Тут были и русские беженцы, угнанные на работу в Германию и находящиеся здесь почти по доброй воле (спасаясь от голода или чьего бы то ни было бесправия); и какая-то молодая украинская мать с чудным младенцем, вышедшая замуж за немецкого офицера и, по нашим законам и суждениям, преступница, немецкая подстилка и блядища, а на самом деле очаровательная, перепуганная насмерть и все равно достойная женщина. Она твердила коменданту, который принес ей сухое молоко для младенца:
— Он замечательный и порядочный человек (про своего мужа, немецкого офицера). Если бы вы знали, какому количеству людей он помог в нашем городе… Вы не знаете, у меня не отберут ребенка?.. Я согласна на всё, на любое наказание, любую ссылку, только бы ребенка не отобрали…
Она еще не знала, что такое — «всё».
А тут привезли из танковой бригады экс-президента Французской Республики господина Эдуарда Эрио с супругой. Надо было как-то обустроить высокопоставленную пару, да побыстрее… пока не придет какое-нибудь грозное распоряжение из Москвы: дескать, «отвечаете головой за жизнь и достоинство… если хоть один волос упадет…» (а волос уже давно у него нет) и так далее.

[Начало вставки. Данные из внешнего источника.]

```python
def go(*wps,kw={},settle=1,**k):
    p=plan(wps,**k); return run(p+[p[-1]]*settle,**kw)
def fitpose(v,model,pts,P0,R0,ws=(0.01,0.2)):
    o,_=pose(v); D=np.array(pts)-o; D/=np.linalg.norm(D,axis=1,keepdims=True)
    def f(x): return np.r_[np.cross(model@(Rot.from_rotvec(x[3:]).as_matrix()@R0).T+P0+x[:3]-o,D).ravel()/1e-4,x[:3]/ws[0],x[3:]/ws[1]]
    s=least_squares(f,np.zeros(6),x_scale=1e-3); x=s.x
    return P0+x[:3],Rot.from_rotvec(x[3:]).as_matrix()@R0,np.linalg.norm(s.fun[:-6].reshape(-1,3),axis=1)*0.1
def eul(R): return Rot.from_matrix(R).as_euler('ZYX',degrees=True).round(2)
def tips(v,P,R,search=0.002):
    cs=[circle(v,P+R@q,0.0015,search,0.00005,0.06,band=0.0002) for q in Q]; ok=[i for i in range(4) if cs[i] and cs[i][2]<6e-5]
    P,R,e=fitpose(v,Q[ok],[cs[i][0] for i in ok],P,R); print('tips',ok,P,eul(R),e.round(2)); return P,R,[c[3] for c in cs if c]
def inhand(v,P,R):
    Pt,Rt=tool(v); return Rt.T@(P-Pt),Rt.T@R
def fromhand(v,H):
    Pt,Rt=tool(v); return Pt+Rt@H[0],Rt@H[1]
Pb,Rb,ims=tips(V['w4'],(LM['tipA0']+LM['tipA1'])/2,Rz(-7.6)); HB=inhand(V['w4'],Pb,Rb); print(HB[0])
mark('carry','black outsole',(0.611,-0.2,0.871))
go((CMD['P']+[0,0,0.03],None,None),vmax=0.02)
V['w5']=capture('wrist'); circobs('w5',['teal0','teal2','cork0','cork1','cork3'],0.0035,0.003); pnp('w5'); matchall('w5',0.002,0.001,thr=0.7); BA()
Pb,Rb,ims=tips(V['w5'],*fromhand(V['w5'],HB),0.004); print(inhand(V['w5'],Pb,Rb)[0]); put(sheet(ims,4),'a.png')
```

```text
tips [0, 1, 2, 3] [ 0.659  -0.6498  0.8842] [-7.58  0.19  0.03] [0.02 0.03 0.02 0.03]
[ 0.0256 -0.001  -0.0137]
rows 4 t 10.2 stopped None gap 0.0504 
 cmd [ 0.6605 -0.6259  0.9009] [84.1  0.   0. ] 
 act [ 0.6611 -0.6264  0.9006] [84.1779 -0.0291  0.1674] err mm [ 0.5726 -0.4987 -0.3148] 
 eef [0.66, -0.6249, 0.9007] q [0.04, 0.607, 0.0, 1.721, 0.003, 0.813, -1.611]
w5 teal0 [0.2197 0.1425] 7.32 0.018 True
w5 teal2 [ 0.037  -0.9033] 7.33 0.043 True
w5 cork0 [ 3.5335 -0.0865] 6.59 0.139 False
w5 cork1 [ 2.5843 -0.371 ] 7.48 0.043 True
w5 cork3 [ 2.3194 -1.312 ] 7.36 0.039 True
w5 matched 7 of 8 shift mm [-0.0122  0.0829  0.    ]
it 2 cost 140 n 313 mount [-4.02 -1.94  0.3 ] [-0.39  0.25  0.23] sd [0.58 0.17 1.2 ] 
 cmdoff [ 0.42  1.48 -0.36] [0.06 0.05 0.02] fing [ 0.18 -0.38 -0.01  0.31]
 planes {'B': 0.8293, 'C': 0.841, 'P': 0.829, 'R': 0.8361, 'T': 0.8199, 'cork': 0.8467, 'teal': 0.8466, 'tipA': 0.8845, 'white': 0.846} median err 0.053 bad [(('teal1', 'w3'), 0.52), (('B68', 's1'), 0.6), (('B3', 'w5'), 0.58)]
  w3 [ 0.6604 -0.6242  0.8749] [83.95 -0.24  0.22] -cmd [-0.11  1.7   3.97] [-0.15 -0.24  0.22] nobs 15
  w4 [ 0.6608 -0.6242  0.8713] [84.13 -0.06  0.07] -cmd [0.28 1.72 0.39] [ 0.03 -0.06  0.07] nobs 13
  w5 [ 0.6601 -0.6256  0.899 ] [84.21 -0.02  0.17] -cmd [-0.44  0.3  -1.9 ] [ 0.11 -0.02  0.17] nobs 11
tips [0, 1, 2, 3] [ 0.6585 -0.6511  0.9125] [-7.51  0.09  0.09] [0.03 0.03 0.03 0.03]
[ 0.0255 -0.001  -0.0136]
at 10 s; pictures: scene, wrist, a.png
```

Комендант поместил экс-президентское семейство в одну из лучших комнат своей квартиры (правда, квартира была немецкая и генеральская, генерал в русском плену, а его жена и сынишка торчали перед глазами). Сам же он тут же умчался по каким-то неотложным делам. Но забыл, что все хорошие комнаты этой квартиры были обращены на простреливаемую сторону. Мог произойти международный скандал, но экс-президент и его супруга оказались людьми терпеливыми, покладистыми и с юмором (а с окнами на простреливаемую сторону это не так-то просто), ну а к серьезным опасностям они уже, кажется, привыкли…

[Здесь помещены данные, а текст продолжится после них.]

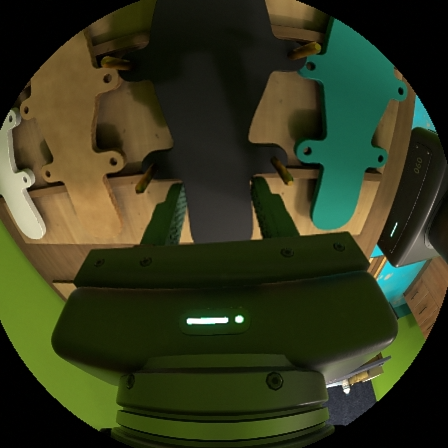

Эдуард Эрио перед расставанием решил удостоить своего молодого хозяина особым вниманием, он вынул из карманчика жилета роскошные золотые часы с крышками и, демонстрируя свою принадлежность не только к власти, но и к свободолюбивому народу, показал часы коменданту. На внутренней крышке часов было выгравировано: «Мэру Эдуарду Эрио от рабочих города Леона». Комендант демонстрировал свое восхищение и хотел еще что-то сказать, мол, Обалденно! Ну, не бывает! но не знал, как это звучит не то что по-французски, но и по-немецки… Мимо за оградой проходил старшина, который меланхолично заметил:
— Старшой, ну опять вы возитесь с фрицем — дайте ему по сопатке и заберите часы. На память…
— Заткнись… — прошелестел взводный. — По этому вопросу, международный болван, мы с тобой поговорим отдельно.
Старшина исчез, и надолго. А комендант молил всех святых, чтобы гость не знал русского языка и не был бы слишком догадливым. Экс-президент был с фокусом, он с первого мгновения делал вид, что не говорит и не понимает по-немецки, взводный ему не поверил, хоть срочно вызвал французского переводчика, а сам думал: «Кто его знает, может, он и по-русски так же — придуривается. А может быть, это такой этикет?»
События и персонажи накатывались, как волна за волной, и накрывали с головой. Не было передышки и почти не было сна. Была одна надежда, что противная вражья сторона вот-вот выдохнется окончательно и падет.